El Archilector frunció los labios.

—¿De veras pretende que nos fiemos de su palabra?

—Por supuesto que no. Su obligación es desconfiar de todo el mundo, y debo reconocer que lo hace usted admirablemente bien. Pero, como ya se ha hecho un poco tarde, me parece que esperaré a mañana para abrir la Casa del Creador —en ese momento una cuchara se estrelló contra el suelo con un estrépito metálico—. Como es natural, tendrá que haber testigos para que se aseguren de que no haya trampa ni cartón. ¿Qué le parecen… —los gélidos ojos verdes de Bayaz recorrieron la mesa—… el Inquisidor Glokta y… nuestro flamante campeón de esgrima, el capitán Luthar?

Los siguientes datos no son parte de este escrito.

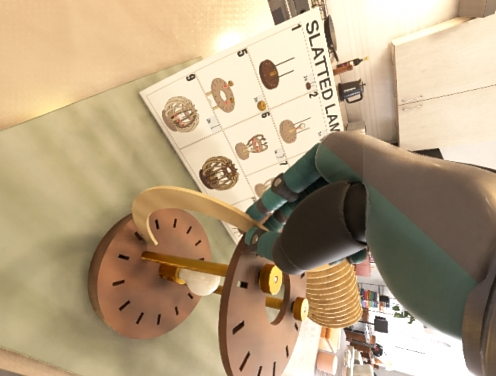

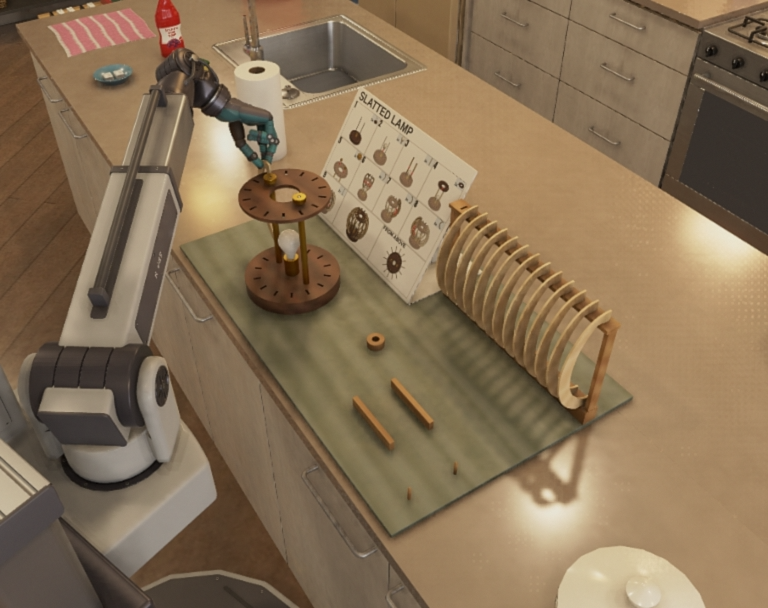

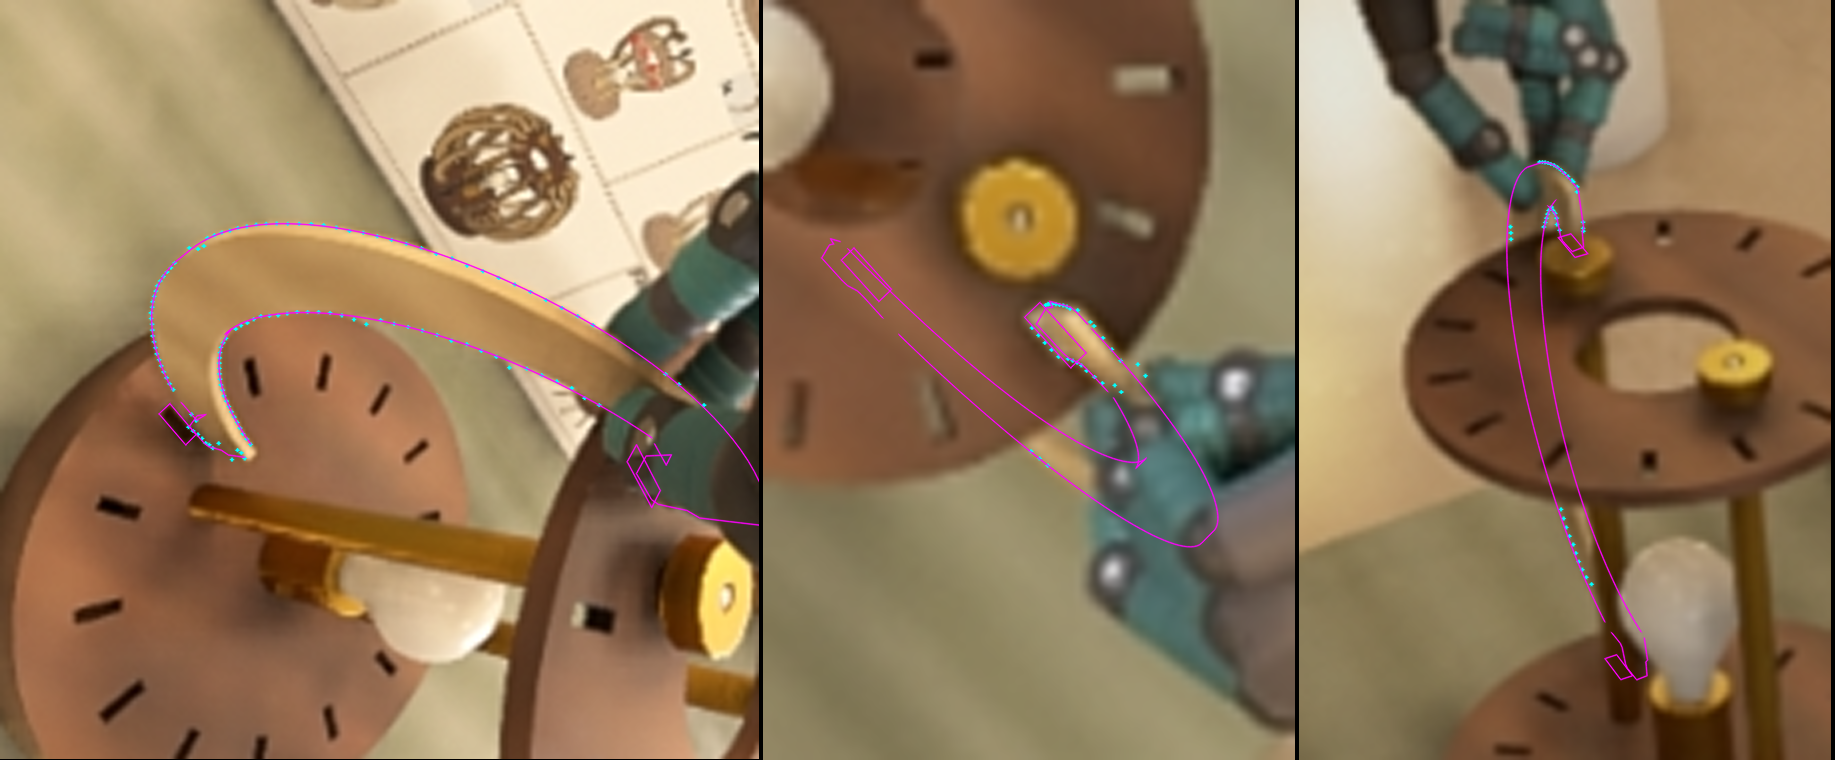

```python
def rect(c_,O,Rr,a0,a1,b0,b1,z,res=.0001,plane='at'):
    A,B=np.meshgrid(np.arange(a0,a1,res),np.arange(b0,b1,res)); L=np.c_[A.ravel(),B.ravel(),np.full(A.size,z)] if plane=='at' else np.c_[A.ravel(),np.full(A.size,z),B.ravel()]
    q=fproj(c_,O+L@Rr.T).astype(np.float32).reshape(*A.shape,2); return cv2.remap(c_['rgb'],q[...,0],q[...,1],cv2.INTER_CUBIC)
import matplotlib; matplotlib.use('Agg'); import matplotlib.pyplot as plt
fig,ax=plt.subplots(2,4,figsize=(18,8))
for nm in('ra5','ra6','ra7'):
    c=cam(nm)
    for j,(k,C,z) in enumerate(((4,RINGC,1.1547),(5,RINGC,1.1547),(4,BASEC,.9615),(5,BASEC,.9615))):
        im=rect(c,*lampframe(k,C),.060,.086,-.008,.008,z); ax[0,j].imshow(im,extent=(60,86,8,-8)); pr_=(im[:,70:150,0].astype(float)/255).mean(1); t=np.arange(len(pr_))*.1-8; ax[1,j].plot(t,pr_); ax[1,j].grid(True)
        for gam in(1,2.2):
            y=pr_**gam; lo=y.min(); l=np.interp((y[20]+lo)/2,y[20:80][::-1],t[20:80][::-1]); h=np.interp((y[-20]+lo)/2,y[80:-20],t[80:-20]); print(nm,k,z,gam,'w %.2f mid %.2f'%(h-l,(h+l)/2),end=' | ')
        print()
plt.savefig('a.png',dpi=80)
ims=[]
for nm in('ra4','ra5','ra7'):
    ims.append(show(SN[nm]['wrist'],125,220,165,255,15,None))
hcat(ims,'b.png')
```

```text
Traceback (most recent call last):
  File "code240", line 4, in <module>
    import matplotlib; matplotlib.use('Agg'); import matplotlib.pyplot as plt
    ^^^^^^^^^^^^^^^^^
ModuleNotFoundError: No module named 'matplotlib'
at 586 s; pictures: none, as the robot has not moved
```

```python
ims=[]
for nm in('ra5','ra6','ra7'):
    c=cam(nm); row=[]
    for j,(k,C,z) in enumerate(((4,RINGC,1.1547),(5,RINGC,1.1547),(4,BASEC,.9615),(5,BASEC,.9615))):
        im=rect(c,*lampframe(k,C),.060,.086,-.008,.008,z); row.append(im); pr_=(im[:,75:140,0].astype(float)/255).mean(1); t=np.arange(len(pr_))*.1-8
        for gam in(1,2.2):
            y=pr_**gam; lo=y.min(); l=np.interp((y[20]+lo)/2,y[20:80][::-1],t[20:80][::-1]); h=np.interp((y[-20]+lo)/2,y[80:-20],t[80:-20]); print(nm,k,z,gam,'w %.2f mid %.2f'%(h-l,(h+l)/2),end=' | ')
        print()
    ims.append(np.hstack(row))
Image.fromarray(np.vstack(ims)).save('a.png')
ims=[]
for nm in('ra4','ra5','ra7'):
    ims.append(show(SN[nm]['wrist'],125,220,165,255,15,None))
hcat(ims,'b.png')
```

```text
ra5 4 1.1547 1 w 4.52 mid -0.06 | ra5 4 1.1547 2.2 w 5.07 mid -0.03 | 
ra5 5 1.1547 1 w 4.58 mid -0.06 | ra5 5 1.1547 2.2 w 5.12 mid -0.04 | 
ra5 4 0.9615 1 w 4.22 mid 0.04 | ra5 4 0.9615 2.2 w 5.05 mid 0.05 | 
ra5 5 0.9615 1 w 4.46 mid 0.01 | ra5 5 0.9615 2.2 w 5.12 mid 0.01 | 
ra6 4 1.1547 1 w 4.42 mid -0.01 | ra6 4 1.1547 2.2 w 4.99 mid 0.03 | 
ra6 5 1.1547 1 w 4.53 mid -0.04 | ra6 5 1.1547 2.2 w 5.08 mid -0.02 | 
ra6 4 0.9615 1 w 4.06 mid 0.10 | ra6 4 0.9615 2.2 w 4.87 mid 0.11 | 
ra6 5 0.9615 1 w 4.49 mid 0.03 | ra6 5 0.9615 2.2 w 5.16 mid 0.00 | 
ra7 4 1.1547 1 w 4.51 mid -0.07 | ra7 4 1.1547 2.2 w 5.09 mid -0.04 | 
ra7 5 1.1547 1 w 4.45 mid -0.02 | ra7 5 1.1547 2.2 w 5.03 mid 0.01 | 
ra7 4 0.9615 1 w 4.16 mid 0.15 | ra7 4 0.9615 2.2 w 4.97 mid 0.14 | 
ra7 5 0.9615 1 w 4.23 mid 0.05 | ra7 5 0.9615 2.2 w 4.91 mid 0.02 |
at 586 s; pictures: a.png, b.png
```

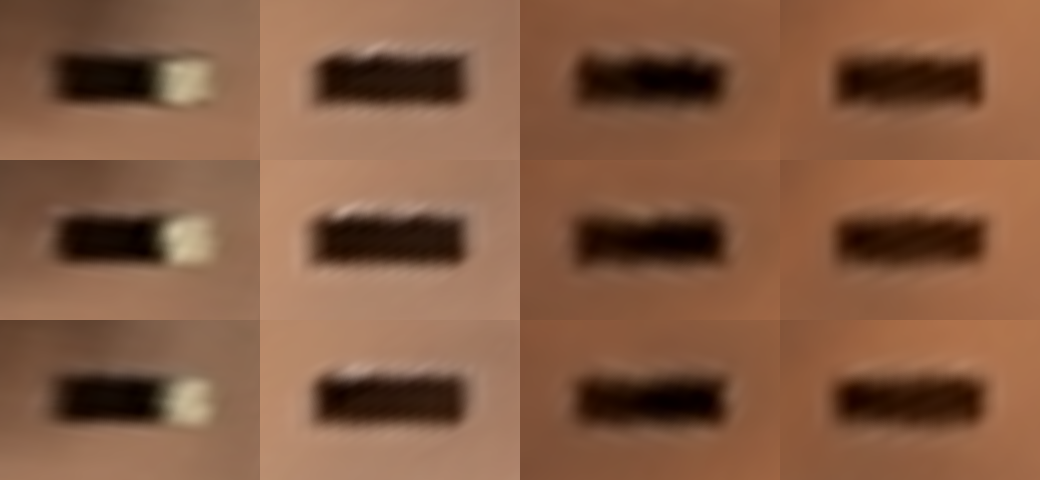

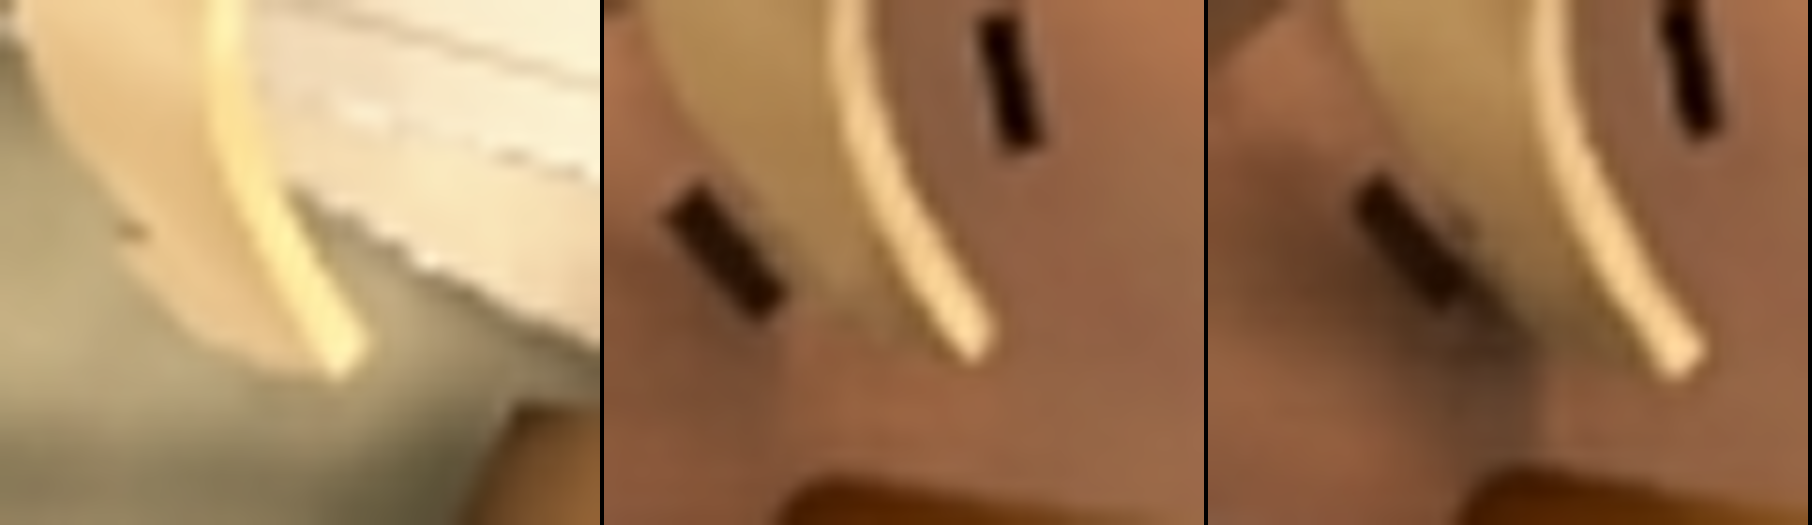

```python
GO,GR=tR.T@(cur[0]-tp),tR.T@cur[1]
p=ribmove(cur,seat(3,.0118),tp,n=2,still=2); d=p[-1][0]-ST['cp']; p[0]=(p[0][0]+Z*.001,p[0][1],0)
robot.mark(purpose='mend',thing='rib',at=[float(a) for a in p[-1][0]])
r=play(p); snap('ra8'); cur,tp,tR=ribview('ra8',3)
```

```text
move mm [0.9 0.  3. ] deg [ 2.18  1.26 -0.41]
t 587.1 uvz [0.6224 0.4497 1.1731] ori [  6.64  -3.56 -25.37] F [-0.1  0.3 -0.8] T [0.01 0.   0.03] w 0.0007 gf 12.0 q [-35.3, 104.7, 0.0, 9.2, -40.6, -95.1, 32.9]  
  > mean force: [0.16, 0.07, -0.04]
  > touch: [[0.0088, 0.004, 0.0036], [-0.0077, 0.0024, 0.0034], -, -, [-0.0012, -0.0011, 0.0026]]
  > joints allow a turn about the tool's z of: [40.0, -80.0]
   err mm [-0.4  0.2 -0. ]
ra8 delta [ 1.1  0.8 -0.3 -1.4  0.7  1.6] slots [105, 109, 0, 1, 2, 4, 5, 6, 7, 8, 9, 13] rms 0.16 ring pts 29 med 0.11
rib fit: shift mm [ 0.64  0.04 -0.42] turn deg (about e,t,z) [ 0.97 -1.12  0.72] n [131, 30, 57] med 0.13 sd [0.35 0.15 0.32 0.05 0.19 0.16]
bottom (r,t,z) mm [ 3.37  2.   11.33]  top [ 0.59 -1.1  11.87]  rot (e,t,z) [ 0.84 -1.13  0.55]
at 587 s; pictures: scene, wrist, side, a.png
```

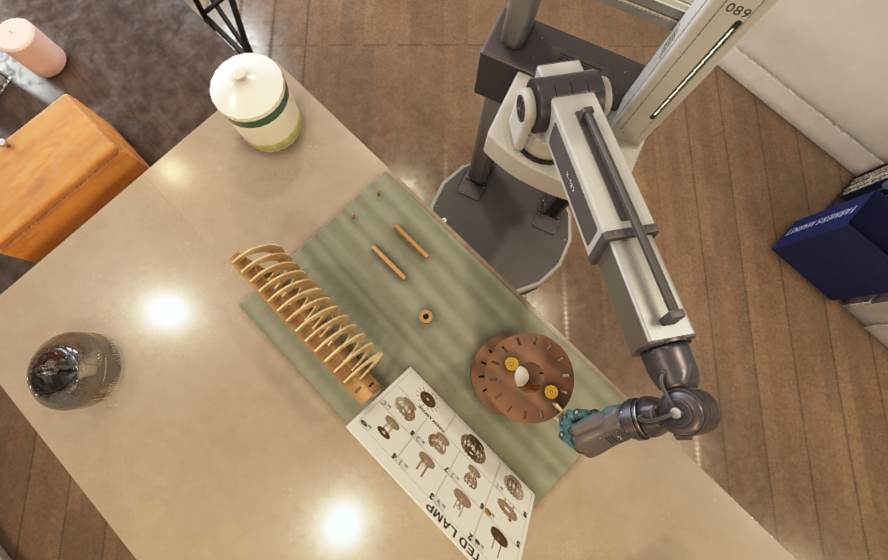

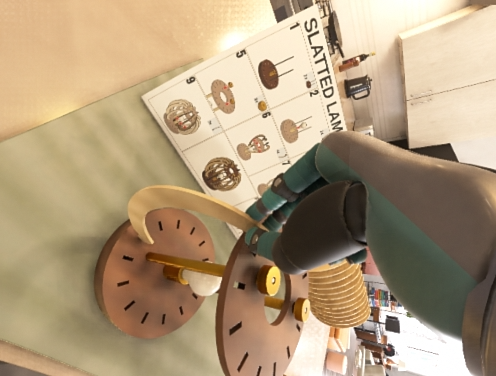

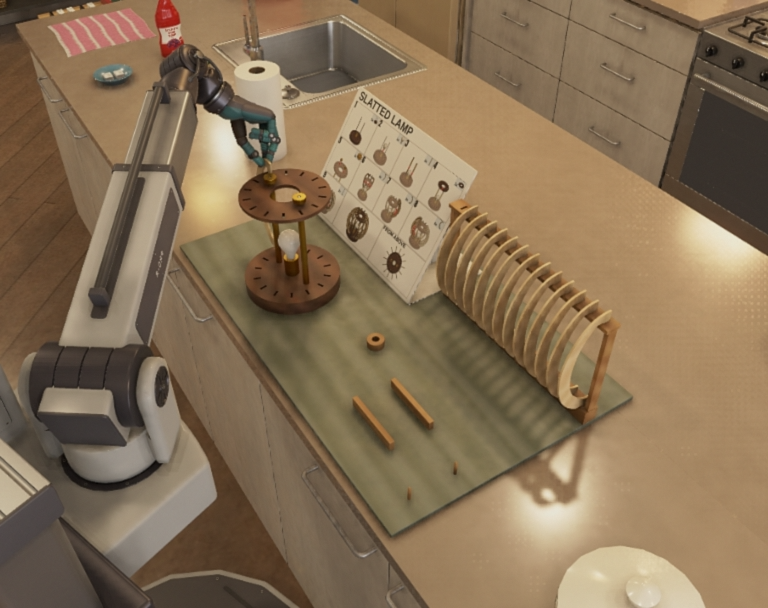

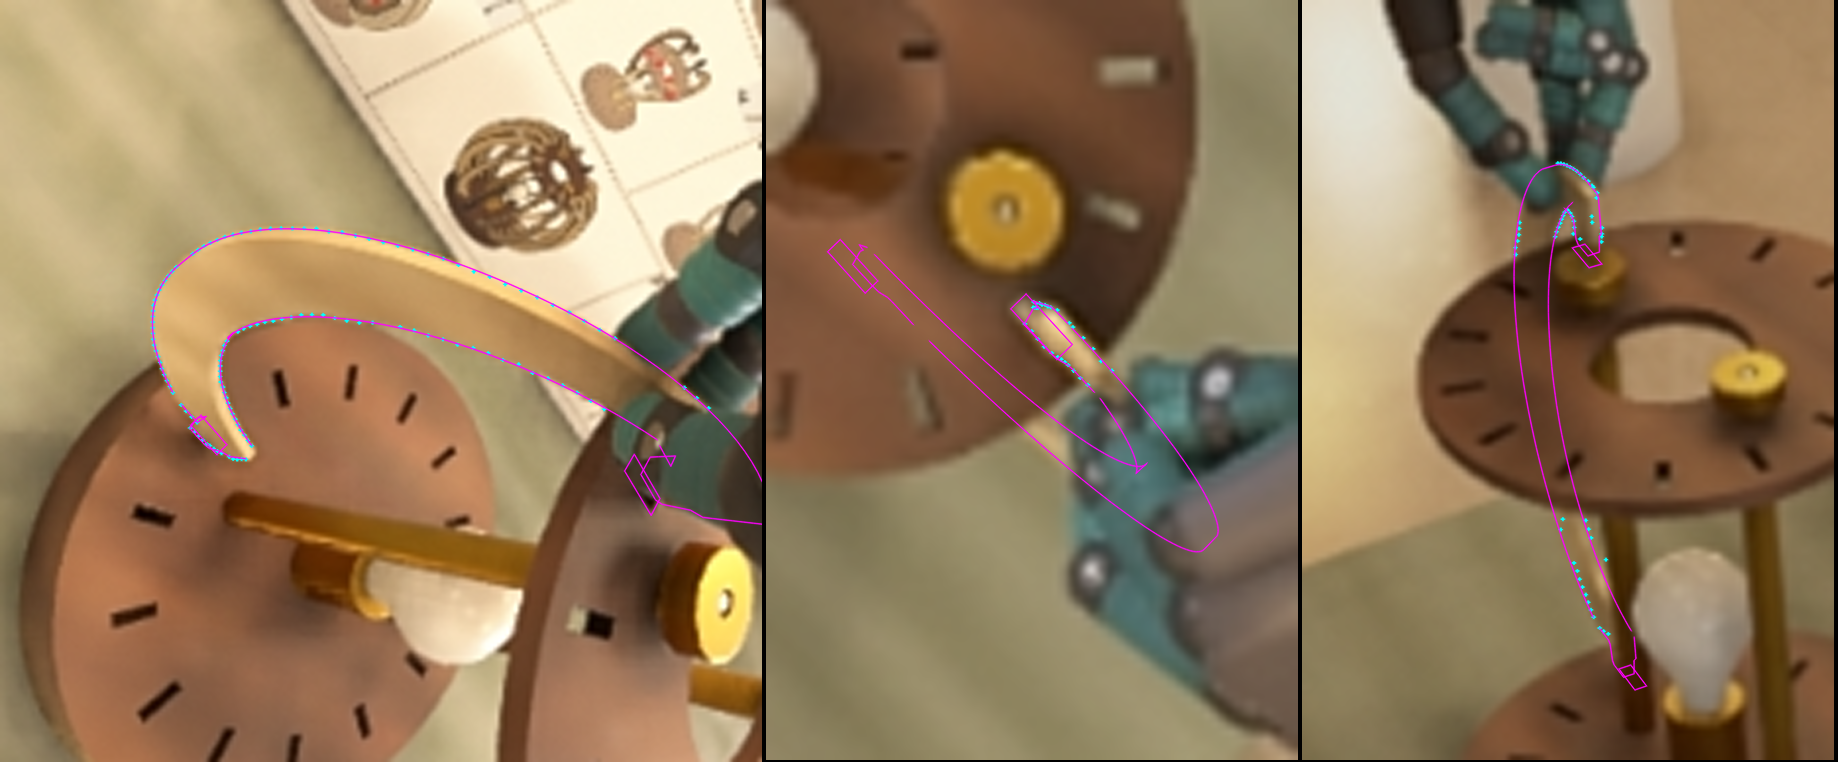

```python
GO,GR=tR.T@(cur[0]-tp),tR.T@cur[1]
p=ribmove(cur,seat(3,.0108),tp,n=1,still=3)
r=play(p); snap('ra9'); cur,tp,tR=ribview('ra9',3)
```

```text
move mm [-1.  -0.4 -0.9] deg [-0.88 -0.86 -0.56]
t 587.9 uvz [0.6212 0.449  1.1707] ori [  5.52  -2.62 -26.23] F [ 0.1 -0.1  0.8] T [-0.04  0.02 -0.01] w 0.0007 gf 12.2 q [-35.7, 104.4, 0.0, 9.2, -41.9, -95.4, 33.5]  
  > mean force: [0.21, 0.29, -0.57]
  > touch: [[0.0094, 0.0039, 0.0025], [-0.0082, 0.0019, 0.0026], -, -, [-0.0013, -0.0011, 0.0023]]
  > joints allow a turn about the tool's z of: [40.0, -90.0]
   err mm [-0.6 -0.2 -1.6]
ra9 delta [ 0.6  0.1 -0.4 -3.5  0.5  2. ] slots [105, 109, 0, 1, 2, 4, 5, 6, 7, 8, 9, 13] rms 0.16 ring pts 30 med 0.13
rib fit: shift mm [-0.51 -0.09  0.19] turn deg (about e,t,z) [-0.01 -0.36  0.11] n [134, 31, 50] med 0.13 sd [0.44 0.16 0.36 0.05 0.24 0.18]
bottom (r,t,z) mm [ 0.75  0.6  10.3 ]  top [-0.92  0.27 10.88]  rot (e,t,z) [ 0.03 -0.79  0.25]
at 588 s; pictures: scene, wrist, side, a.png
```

Al oír su nombre, el tullido torció el gesto. Luthar, por su parte, estaba absolutamente perplejo. El Archilector permanecía sentado: su mueca desdeñosa se había trocado en un gesto hierático. Sus ojos se posaron en el semblante risueño de Bayaz, luego en la varilla de metal, que oscilaba en el aire, y de nuevo en Bayaz. Acto seguido, volvió la vista hacia una de las puertas e hizo un leve gesto con la cabeza. Las oscuras siluetas desaparecieron en la oscuridad. Logen dejó de apretar sus doloridos dientes y lentamente devolvió el cuchillo a su sitio.

Bayaz sonrió de oreja a oreja.

—Verdaderamente es usted un hombre muy difícil de contentar, maese Sult.

—Me parece que el tratamiento adecuado es Eminencia —siseó el Archilector.

—Cierto, muy cierto. En fin, está visto que no se va a quedar usted contento hasta que no haya roto algún mueble. Pero como no me hace ninguna gracia tener que derramarles la sopa a todos los presentes… —se oyó un estruendo y la silla del Archilector se desmoronó. Mientras se precipitaba hacia el suelo en medio de un amasijo de maderos sueltos, Sult lanzó una mano y agarró el mantel, luego soltó un gemido y se desplomó sobre los restos de la silla. El Rey pegó un bote y se despertó. Sus invitados soltaron una exclamación, parpadearon y se quedaron mirando con la boca abierta. Bayaz se desentendió de todos ellos.

»Esta sopa tiene una pinta estupenda —dijo, y acto seguido dio un ruidoso sorbo a la cuchara.